Dr Arthur Wicksteed is a GP with a roving eye. His son Dennis is desperate to lose his virginity and his sister Constance wants false breasts to bag her a better man than the Canon, her fiancee. His wife’s ex flame is Sir Percy Shorter, the President of the BMA, who’s here in their home town of Hove for a conference. Lady Rumpers and her daughter Felicity, back from their colonial adventures, turn up, though it’s a long time before you realise why. Add in the false breast salesman / fitter, a suicidal patient and the Wicksteed’s housekeeper Mrs Swabb, our ‘narrator’ – a brilliant performance from Ria Jones – shake & stir and you have a surreal take on the classic British farce of that time.

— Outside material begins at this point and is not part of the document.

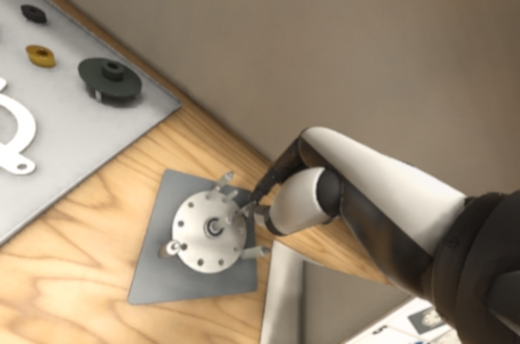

It’s all very well plotted and littered with good jokes. There’s a coffin centre stage, the purpose of which remains unclear, otherwise there are no props, so it zips along. The costumes are pitch perfect 70’s, and of course the soundtrack is to die for. Underneath all this there may be some messages, but if there are they get lost in the form. You can’t fault the performers, who make the best of every line and every situation, but it didn’t really work for me.

It’s a curiosity, and as a big Bennett fan I’m glad I went to see what he was up to in early career, but it’s easy to see why its taken 25 years to reappear on a London stage again.